Мы поселились в двух совсем отдельных палатах, с коридором и прихожей. Всего детей было семь — Алексей и Еленка Бобринские, Гриша и Варя Трубецкие и я с двумя младшими сестрами, с нами вместе поселились тетя Саша и Нясенька, Кристина — няня Трубецких, Поля — их подняня и Маша — няня Бобринских. Барак считался заразным, и с нами нельзя было видеться. Моя мать и тетя Вера подходили к наружной двери, мы выбегали в сени и издали переговаривались с ними. Больничную еду нам носили в судках — жидкие супы, пшенные кулеши и хлеб.
Тетя Саша меня учила. Задачи мне казались невыносимо сложными, я их не понимал, тетя Саша толково объяснить не умела, я хлопал глазами, она злилась, а ее диктовки унылым голосом, зубрежка грамматики наводили на меня еще большую скуку.
Единственное интересное было смотреть в окно. На больничный двор приезжали в розвальнях мужики и бабы в ярко-оранжевых полушубках и тулупах, привязывали к коновязи лошадей, прямо под моим окном мочились и шли на прием к доктору Никольскому, вели или несли на руках своих детей, несли обернутые в тряпки предметы. Эти оранжевые полушубки и тулупы были куда красивее и добротнее нынешних дубленок. Выкрашенные краской, добытой из луковой шелухи, они запечатлены на нескольких акварельных рисунках в альбоме брата Владимира.
Нередко приходил доктор Никольский. Улыбаясь в усы, он частенько передавал нам свертки — крестьянские подношения — пышки, ватрушки, а иногда сало. Все это делилось нами по-братски… Очень его беспокоил Гриша, которого при воющем кашле словно выворачивало. С этого коклюша началась его астма, которой он страдал всю жизнь. Был он очень худ и бледен, но в далеком будущем астма спасла его от верной гибели, когда, оказавшись в лагере, он попал в слабосильную команду, а на общих работах мучился недолго и потому выжил.
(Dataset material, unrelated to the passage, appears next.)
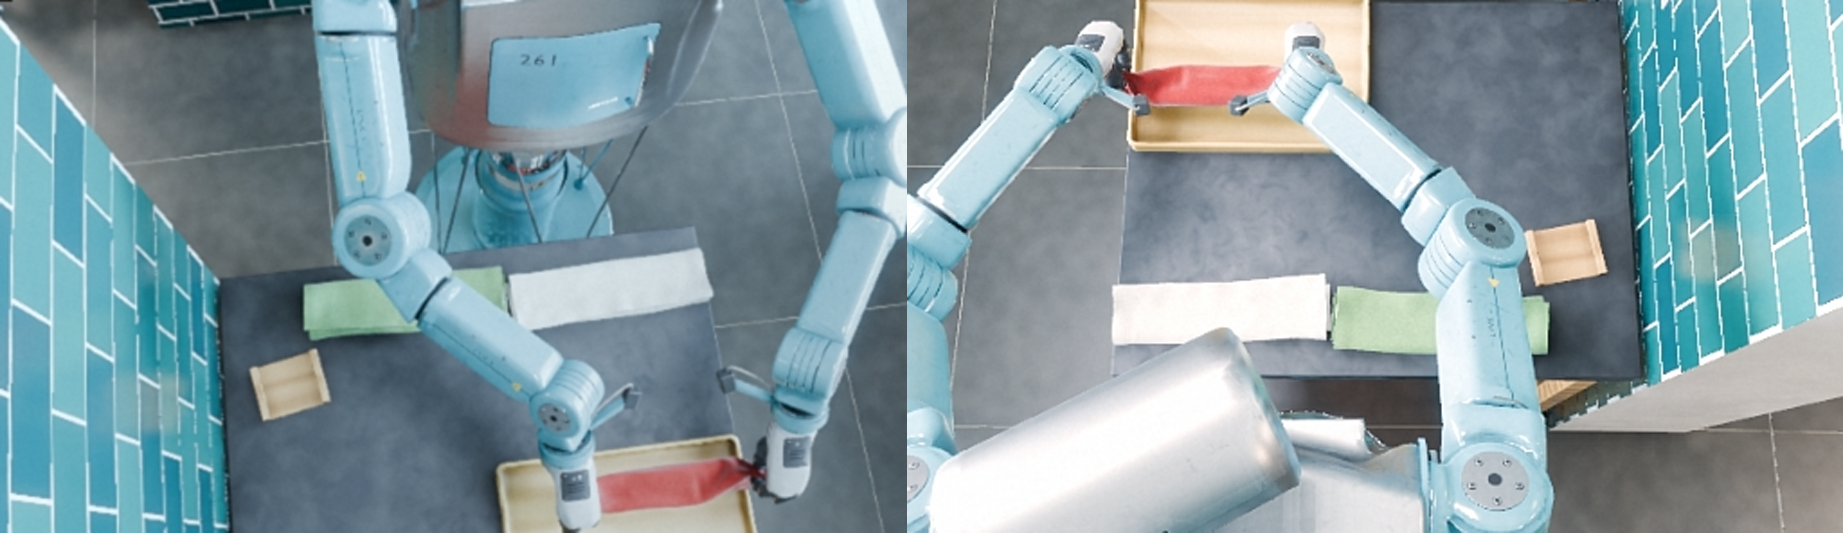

Алексея вскоре выписали из больницы. Теперь среди детей я стал самым старшим. Болезнь переносил легко, но на улицу меня не пускали. Книг не было, и я изнывал от тоски.
Доктор Никольский однажды спросил меня, как я себя чувствую. Я ответил, что очень скучаю без книг. На следующий день он принес «Крокодила» Корнея Чуковского.
Книга мне понравилась, я ее прочел за один день, но она явно не соответствовала моему кругозору. Дня три я читал ее вслух остальным детям, а потом попросил Никольского принести мне другую — потолще, посерьезнее и поинтереснее.